Esta ‘visão estratégia’ da EMEL foi apresentada no terraço do Mercado Chão de Loureiro, um edifício que será transformado num silo automóvel, que terá um supermercado no rés-do-chão, elevadores de acesso ao Castelo e manterá o restaurante no terraço, espaço que sofrerá obras e para o qual terá de ser aberto concurso público. [Mais um projecto pretensamente estruturante, para o qual a CML teve de forçar a suspensão do PDM. Mas será que o PDM ainda serve para alguma coisa em Lisboa?].

Ver Lusa doc. nº 10149266, 22/09/2009 - 20:15

18/08/2009

EMEL vai testar novo método de pagamento

A EMEL vai testar em Lisboa, a partir de Setembro, um novo método de pagamento chamado que dispensa o uso das moedas.
O novo meio é caracterizado como sendo um “parquímetro pessoal” e apelida-se Smart Park. O Smart Park dispensará o uso das tradicionais moedas para o pagamento do estacionamento na cidade de Lisboa.
Trata-se de um aparelho electrónico portátil, para transportar na própria viatura, que dispensará o usado de moedas, que inclui todas as tarifas e regulamentos de estacionamento e por um cartão descartável ou recarregável, processo que pode ser feito através de um programa instalado no computador.
O aparelho conta apenas o tempo efectivo de estacionamento, que poderá ir até quatro horas. Esta contagem será possível graças a um “smart card”, um cartão disponível nas modalidades recarregável e descartável e que terá programadas as tarifas de estacionamento e os regulamentos em vigor.
O Smart Park será pago, mas a EMEL ainda não avançou qual será o seu preço. Sempre que o condutor pretende estacionar o seu veículo, basta ligar o aparelho e pendurá-lo no espelho retrovisor colocá-lo sobre o tablier. Escolhe a zona em que está a estacionar e já está. Quando pretende deixar o local, basta desligar e arrumar o aparelho, que cobra apenas o tempo em que está estacionado.

28/06/2009

Portas do Sol deu 150 mil euros de prejuízo

O silo automóvel das Portas do Sol, em Alfama, é o mais moderno do país e também o que teve até hoje o pior resultado financeiro para a Empresa Municipal de Estacionamento de Lisboa (EMEL). Só em 2007 o prejuízo rondou os 150.000 euros.
Segundo dados da empresa, cada lugar de estacionamento neste silo rendeu em 2007 por mês menos de 50 euros, num espaço que tem cerca de 20.000 euros/mês de custos de manutenção.
Apostada em reduzir o valor dos custos de manutenção, a EMEL está a renegociar o contrato com a empresa responsável pelo serviço.

Ver
http://tv1.rtp.pt/noticias/index.php?t=Portas-do-Sol-deu-150-000-euros-de-prejuizo-em-2007.rtp&article=229263&visual=3&layout=10&tm=6&rss=0

28/01/2009

Bairros históricos com acesso pago

A EMEL, a Empresa Municipal de Estacionamento de Lisboa, está a desenvolver um projecto-piloto que visa reduzir o tráfego em zonas como Alfama, Bica e Castelo, de modo a que, entrar de automóvel em alguns dos bairros históricos de Lisboa, passe apenas a ser possível mediante pagamento.
O novo modelo deverá consistir na criação de um sistema automático de acesso aos bairros históricos da capital, semelhante ao já existente em algumas zonas da cidade (Bairro Alto), cuja entrada é livre apenas para residentes e comerciantes.
A novidade no modelo a desenvolver é que o acesso é alargado a cidadãos não-residentes, embora mediante pagamento.
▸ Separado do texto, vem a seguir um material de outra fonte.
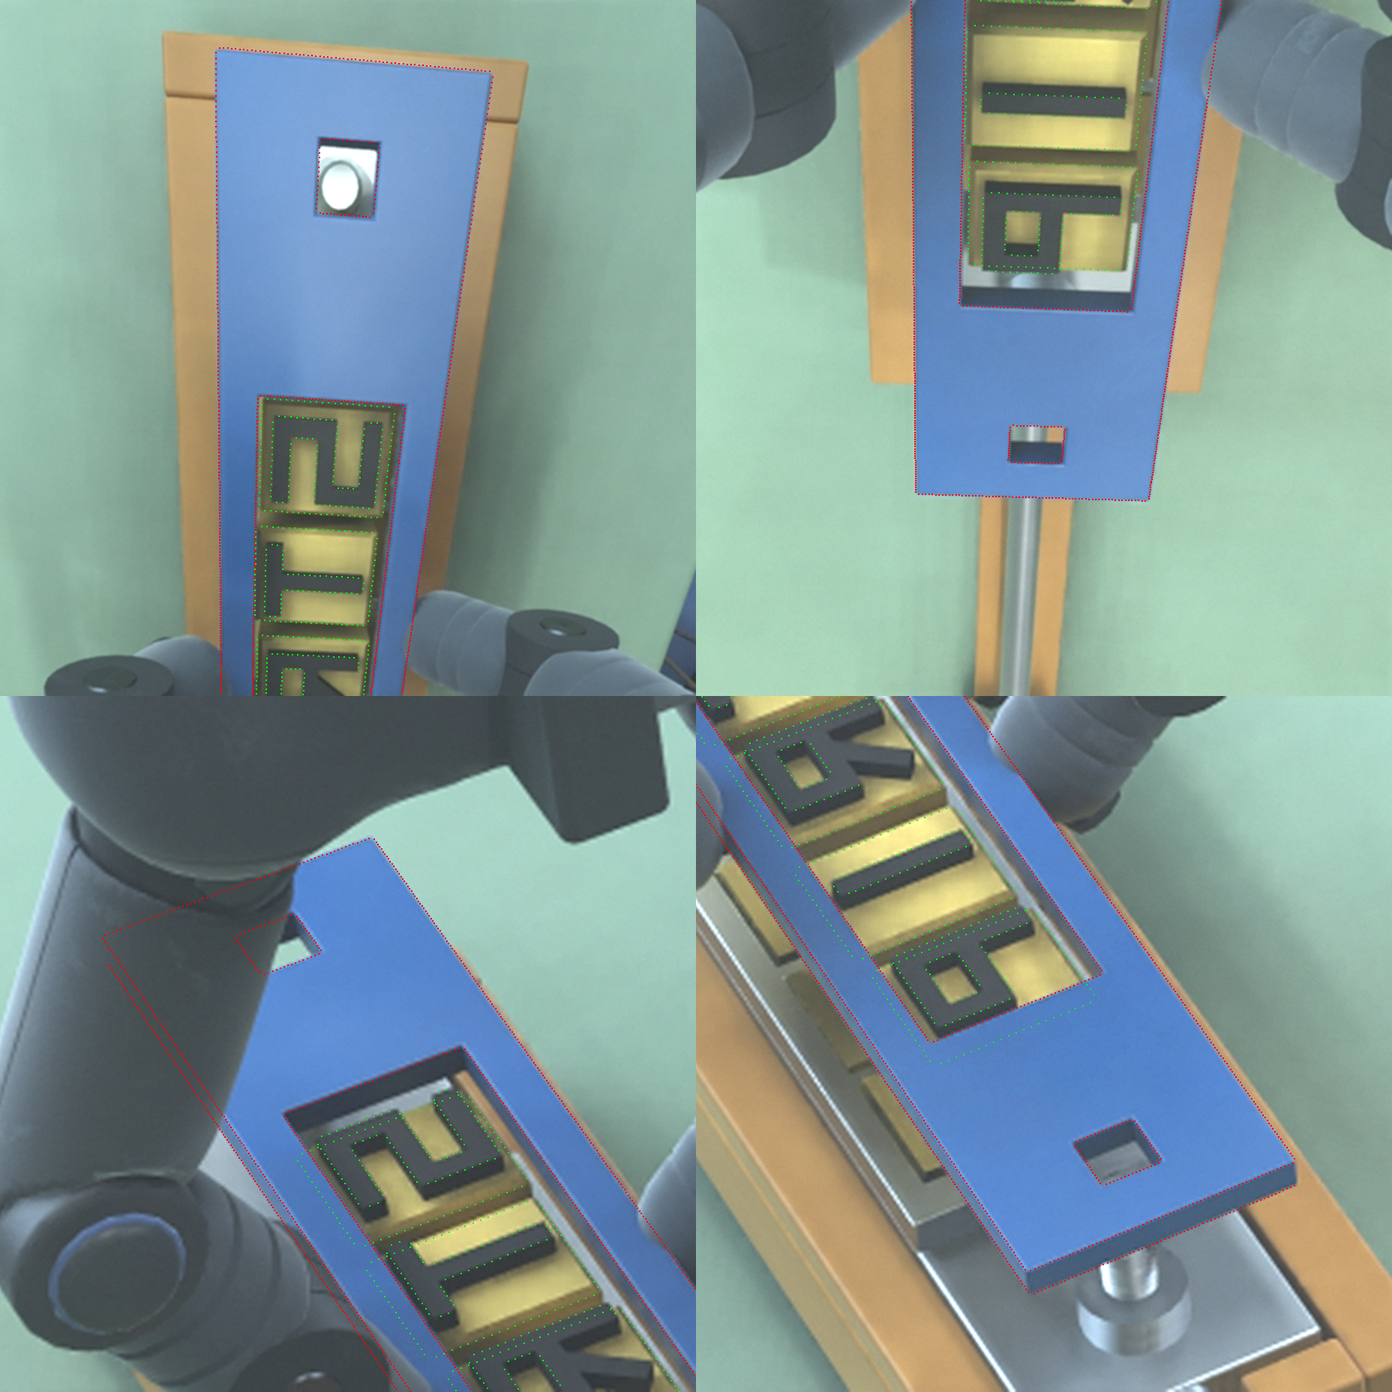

Ou seja, através da inserção do cartão de crédito, o condutor acciona o sistema de recolha do pilarete e fica com a passagem livre.
“O objectivo é alterar o modelo de funcionamento desses bairros, criando portas de entrada e saída e parques de estacionamento à superfície”, explicou o ex-membro do conselho de administração, que até à semana passada integrava a EMEL.
O projecto ainda é prematuro, só devendo estar concluído daqui a três meses. Numa primeira fase, será implementado apenas num bairro, a designar. Caso se manifeste uma iniciativa de sucesso, será estendida a outros bairros. Para já, a empresa está a conceber estudos de tráfego e de mobilidade, pois “não pode ser feito levianamente", sustentou o ex-administrador daquela empresa municipal.
Recorde-se que a EMEL, na sequência da demissão da anterior presidente Marina Ferreira e de um vogal, passou a ter, como novos administradores, António Júlio de Almeida, Tiago Farias e Rogério Lopes Pacheco.

Ver
www.correiodamanha.pt/noticia.aspx?channelid=00000090-0000-0000-0000-000000000090&contentid=35C5F77C-9DFC-49B4-BC3A-2DD0135717C5

09/11/2008

As doenças dos parquímetros da EMEL

O Tribunal de Contas está desde o último Verão a analisar as relações entre a CML e as várias empresas municipais. No caso da EMEL foram passados a pente fino os vários contratos de prestação de serviços e a boa cobrança das receitas da empresa.
Avarias nas máquinas, desvio de fundos, dívidas não cobradas, receitas mal paradas, é só escolher.
Numa auditoria que tem estado a decorrer à EMEL, cuja presidente apresentou a demissão há duas semanas, invocando motivos pessoais, tendo abandonado o lugar esta 6ª fª, os peritos do Tribunal de Contas terão recolhido documentos e testemunhos que sugerem a existência de desvios de dinheiro das máquinas onde se faz a recolha de moedas nos parquímetros.
O sistema de recolha do dinheiro depositado nas máquinas é feito manualmente, sendo apenas cruzado com um talão que a máquina emite na altura da recolha. A contagem não é feita no local, só mais tarde os funcionários verificam o valor do encaixe.
Em anteriores auditorias, a EMEL já tinha sido desafiada a rever procedimentos e, actualmente a recolha do dinheiro é feita em conjunto por um funcionário da empresa e outro de uma empresa de segurança. Mas, estranhamente, as verbas nem sempre coincidem com o valor inscrito nos talões, apesar da empresa garantir total segurança.
O sistema da colecta do dinheiro das máquinas mereceu várias intervenções ao longo do tempo e em algumas zonas da cidade em que o serviço é prestado por uma empresa há um controlo electrónico on-line que permite saber à distância quanto dinheiro foi introduzido pelos condutores.
Acresce a que as receitas da EMEL baixaram a partir do Verão. Enquanto fonte da empresa diz que é uma consequência dos aumentos no preço dos combustíveis, o certo é que os resultados operacionais desceram profundamente. No ano passado, o lucro ficara perto dos dois milhões de euros. Este ano deverá rondar apenas cem mil euros.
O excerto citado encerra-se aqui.